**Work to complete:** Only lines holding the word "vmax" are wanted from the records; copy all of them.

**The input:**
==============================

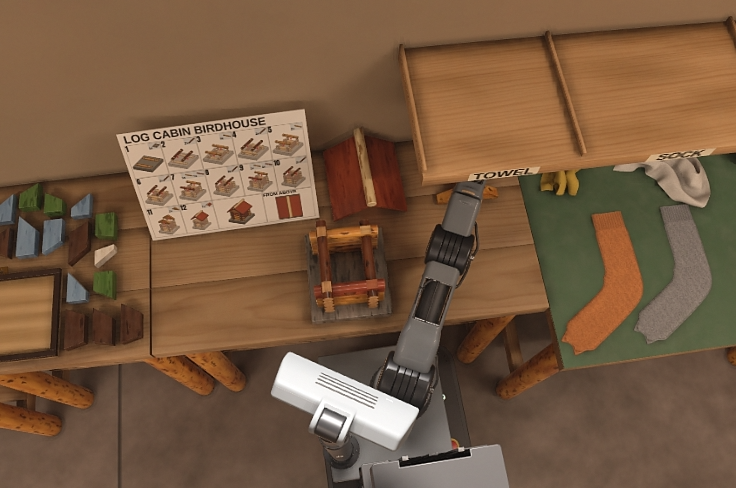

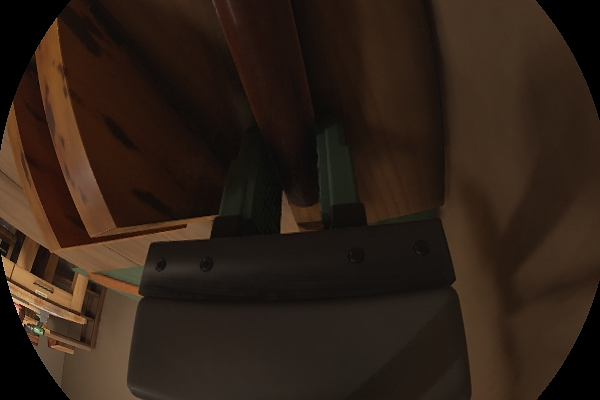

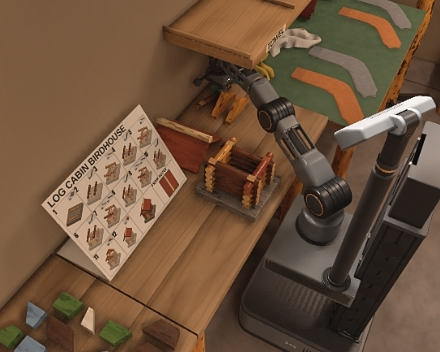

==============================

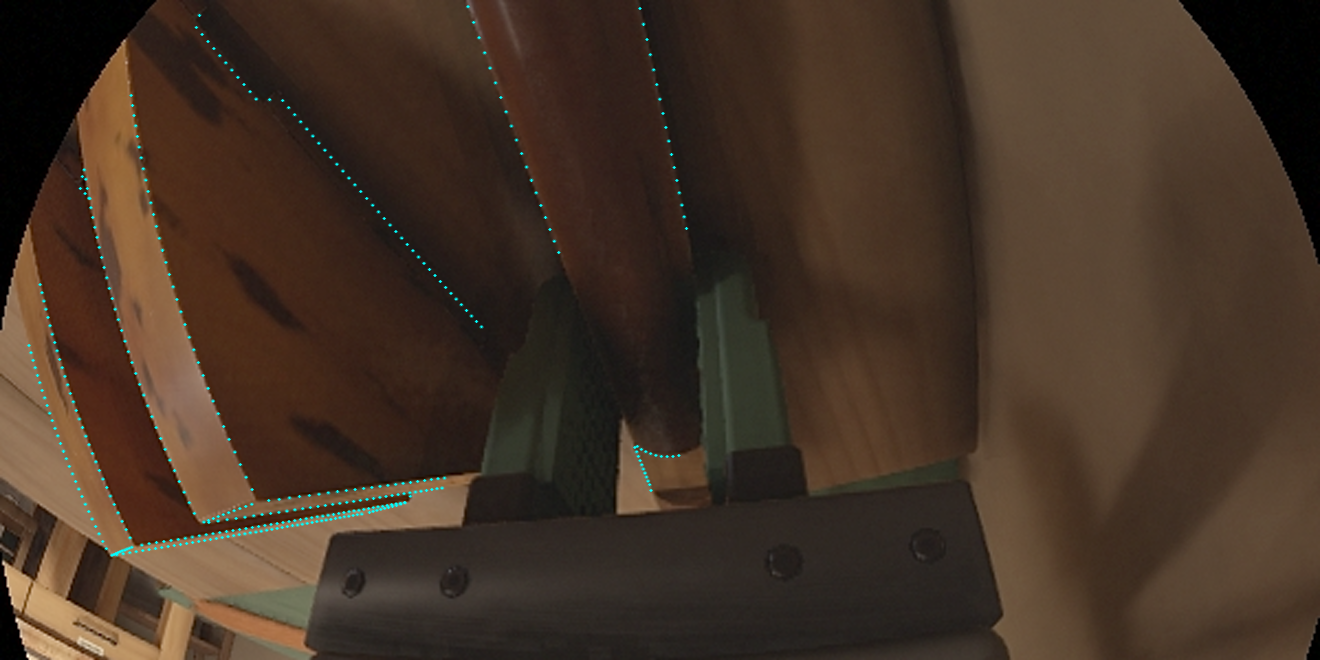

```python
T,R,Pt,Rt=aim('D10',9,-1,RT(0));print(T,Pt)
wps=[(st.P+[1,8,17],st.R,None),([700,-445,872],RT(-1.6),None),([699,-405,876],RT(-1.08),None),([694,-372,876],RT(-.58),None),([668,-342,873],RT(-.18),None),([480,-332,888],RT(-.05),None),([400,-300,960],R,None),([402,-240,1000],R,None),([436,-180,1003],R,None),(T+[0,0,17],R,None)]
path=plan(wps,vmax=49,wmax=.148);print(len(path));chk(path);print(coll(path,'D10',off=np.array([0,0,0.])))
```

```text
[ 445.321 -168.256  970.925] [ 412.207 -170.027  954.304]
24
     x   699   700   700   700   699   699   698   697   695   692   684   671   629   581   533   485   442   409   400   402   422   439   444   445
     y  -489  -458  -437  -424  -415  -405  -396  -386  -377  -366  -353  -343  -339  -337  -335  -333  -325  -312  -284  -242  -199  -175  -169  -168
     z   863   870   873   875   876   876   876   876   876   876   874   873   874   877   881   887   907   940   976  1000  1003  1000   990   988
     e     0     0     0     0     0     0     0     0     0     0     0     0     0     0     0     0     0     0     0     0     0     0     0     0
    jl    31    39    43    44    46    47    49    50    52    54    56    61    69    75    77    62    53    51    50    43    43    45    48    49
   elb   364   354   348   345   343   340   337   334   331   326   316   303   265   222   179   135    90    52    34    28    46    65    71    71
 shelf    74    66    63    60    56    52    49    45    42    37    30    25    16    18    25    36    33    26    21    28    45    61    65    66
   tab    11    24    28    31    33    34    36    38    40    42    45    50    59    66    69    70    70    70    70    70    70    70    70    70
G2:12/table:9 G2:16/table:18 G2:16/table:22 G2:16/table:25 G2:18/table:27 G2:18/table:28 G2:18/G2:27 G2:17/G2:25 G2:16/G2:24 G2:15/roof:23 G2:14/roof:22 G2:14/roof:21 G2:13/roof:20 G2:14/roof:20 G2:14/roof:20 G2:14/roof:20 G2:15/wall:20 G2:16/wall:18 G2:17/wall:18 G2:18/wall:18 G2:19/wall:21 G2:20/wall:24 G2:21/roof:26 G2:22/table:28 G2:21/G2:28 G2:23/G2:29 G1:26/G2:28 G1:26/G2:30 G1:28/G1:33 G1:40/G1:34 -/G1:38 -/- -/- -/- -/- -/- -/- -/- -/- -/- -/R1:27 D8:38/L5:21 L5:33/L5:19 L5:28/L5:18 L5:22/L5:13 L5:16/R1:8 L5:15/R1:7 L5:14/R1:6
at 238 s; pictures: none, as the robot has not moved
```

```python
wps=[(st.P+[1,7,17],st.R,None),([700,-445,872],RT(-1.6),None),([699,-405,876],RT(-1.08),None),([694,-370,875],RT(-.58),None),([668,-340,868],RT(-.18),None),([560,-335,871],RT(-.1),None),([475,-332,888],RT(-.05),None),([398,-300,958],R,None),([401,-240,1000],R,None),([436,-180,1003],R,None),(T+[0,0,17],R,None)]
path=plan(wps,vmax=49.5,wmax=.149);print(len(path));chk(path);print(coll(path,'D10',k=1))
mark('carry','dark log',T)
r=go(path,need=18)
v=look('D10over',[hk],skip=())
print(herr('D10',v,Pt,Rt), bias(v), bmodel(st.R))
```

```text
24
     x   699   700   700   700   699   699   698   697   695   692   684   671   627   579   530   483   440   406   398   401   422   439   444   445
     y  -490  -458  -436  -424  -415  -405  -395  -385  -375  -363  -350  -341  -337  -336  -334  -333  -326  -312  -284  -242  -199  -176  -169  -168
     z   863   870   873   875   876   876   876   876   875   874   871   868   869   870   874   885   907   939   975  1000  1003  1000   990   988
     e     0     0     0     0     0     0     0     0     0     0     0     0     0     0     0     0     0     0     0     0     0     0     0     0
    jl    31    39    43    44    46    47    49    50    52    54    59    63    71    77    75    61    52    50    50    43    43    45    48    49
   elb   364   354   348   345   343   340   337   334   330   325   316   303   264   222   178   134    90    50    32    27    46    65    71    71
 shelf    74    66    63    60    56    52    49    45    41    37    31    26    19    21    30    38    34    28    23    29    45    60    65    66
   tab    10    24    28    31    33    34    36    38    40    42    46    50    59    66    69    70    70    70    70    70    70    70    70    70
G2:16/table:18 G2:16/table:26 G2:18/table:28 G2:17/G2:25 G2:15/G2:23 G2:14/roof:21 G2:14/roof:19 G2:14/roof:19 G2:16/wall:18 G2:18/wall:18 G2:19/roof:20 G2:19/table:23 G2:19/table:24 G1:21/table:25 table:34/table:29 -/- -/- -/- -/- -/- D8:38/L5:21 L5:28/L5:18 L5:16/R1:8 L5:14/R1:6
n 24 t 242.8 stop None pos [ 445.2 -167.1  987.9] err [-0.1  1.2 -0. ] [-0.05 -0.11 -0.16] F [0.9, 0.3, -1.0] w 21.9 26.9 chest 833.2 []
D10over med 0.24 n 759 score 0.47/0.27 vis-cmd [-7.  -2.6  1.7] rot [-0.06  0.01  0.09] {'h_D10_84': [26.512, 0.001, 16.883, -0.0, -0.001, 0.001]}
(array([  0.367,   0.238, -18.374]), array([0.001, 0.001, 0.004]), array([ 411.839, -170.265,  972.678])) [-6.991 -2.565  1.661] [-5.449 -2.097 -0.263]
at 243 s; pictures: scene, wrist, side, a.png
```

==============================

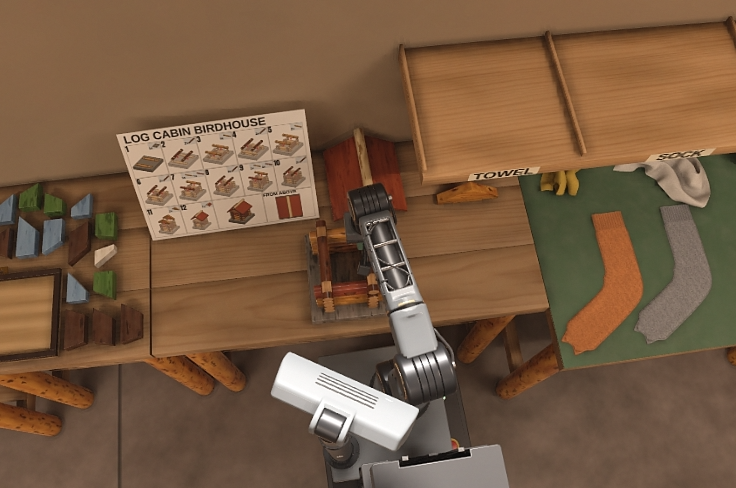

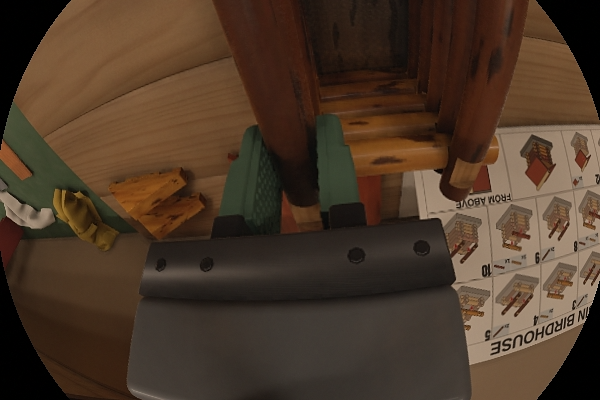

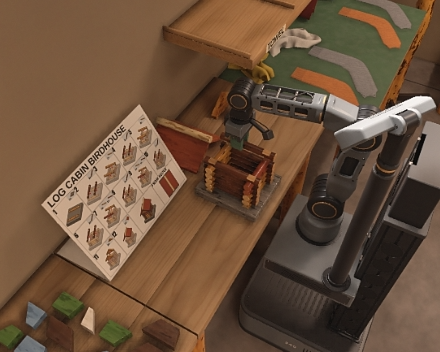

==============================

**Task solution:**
path=plan(wps,vmax=49,wmax=.148);print(len(path));chk(path);print(coll(path,'D10',off=np.array([0,0,0.])))
path=plan(wps,vmax=49.5,wmax=.149);print(len(path));chk(path);print(coll(path,'D10',k=1))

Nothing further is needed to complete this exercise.